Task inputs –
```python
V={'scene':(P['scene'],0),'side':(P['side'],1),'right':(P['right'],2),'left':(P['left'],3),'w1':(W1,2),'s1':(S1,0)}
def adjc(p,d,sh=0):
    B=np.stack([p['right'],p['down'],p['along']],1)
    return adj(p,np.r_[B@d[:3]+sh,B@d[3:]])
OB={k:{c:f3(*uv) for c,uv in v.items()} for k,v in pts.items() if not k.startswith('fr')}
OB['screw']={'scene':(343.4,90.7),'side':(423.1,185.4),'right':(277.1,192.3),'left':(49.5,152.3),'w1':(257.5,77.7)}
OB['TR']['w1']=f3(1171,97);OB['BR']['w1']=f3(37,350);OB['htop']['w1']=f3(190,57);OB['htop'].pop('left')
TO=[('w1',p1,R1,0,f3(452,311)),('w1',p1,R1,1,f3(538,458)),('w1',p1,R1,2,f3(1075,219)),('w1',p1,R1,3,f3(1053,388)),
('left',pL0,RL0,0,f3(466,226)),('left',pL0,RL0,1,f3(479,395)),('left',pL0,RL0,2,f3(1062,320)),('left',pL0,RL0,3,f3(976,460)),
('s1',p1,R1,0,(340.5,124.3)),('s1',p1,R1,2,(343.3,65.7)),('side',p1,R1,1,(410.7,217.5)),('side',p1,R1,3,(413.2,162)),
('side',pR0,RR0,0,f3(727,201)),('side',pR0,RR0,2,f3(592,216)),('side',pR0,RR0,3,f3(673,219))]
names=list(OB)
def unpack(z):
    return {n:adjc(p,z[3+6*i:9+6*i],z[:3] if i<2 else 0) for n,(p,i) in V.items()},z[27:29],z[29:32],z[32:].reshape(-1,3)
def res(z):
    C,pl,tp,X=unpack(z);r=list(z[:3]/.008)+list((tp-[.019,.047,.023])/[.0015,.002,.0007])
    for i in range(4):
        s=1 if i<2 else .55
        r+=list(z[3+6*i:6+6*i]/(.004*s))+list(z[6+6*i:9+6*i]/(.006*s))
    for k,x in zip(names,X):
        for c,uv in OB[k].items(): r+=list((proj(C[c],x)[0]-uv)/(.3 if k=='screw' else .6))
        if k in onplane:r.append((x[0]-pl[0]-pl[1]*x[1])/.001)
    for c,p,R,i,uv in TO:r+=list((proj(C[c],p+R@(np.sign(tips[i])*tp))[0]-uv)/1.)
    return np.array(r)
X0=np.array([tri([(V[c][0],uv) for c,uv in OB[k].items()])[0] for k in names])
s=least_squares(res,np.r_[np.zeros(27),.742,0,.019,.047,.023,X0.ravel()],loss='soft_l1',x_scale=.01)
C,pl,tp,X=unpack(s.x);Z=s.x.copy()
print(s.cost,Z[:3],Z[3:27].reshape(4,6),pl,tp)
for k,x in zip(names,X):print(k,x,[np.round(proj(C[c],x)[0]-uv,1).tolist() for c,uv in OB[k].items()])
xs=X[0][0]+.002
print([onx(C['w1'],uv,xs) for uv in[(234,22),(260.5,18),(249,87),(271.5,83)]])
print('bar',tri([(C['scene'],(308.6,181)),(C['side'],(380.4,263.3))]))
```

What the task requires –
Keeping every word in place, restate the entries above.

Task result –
```python
V={'scene':(P['scene'],0),'side':(P['side'],1),'right':(P['right'],2),'left':(P['left'],3),'w1':(W1,2),'s1':(S1,0)}
def adjc(p,d,sh=0):
    B=np.stack([p['right'],p['down'],p['along']],1)
    return adj(p,np.r_[B@d[:3]+sh,B@d[3:]])
OB={k:{c:f3(*uv) for c,uv in v.items()} for k,v in pts.items() if not k.startswith('fr')}
OB['screw']={'scene':(343.4,90.7),'side':(423.1,185.4),'right':(277.1,192.3),'left':(49.5,152.3),'w1':(257.5,77.7)}
OB['TR']['w1']=f3(1171,97);OB['BR']['w1']=f3(37,350);OB['htop']['w1']=f3(190,57);OB['htop'].pop('left')
TO=[('w1',p1,R1,0,f3(452,311)),('w1',p1,R1,1,f3(538,458)),('w1',p1,R1,2,f3(1075,219)),('w1',p1,R1,3,f3(1053,388)),
('left',pL0,RL0,0,f3(466,226)),('left',pL0,RL0,1,f3(479,395)),('left',pL0,RL0,2,f3(1062,320)),('left',pL0,RL0,3,f3(976,460)),
('s1',p1,R1,0,(340.5,124.3)),('s1',p1,R1,2,(343.3,65.7)),('side',p1,R1,1,(410.7,217.5)),('side',p1,R1,3,(413.2,162)),
('side',pR0,RR0,0,f3(727,201)),('side',pR0,RR0,2,f3(592,216)),('side',pR0,RR0,3,f3(673,219))]
names=list(OB)
def unpack(z):
    return {n:adjc(p,z[3+6*i:9+6*i],z[:3] if i<2 else 0) for n,(p,i) in V.items()},z[27:29],z[29:32],z[32:].reshape(-1,3)
def res(z):
    C,pl,tp,X=unpack(z);r=list(z[:3]/.008)+list((tp-[.019,.047,.023])/[.0015,.002,.0007])
    for i in range(4):
        s=1 if i<2 else .55
        r+=list(z[3+6*i:6+6*i]/(.004*s))+list(z[6+6*i:9+6*i]/(.006*s))
    for k,x in zip(names,X):
        for c,uv in OB[k].items(): r+=list((proj(C[c],x)[0]-uv)/(.3 if k=='screw' else .6))
        if k in onplane:r.append((x[0]-pl[0]-pl[1]*x[1])/.001)
    for c,p,R,i,uv in TO:r+=list((proj(C[c],p+R@(np.sign(tips[i])*tp))[0]-uv)/1.)
    return np.array(r)
X0=np.array([tri([(V[c][0],uv) for c,uv in OB[k].items()])[0] for k in names])
s=least_squares(res,np.r_[np.zeros(27),.742,0,.019,.047,.023,X0.ravel()],loss='soft_l1',x_scale=.01)
C,pl,tp,X=unpack(s.x);Z=s.x.copy()
print(s.cost,Z[:3],Z[3:27].reshape(4,6),pl,tp)
for k,x in zip(names,X):print(k,x,[np.round(proj(C[c],x)[0]-uv,1).tolist() for c,uv in OB[k].items()])
xs=X[0][0]+.002
print([onx(C['w1'],uv,xs) for uv in[(234,22),(260.5,18),(249,87),(271.5,83)]])
print('bar',tri([(C['scene'],(308.6,181)),(C['side'],(380.4,263.3))]))
```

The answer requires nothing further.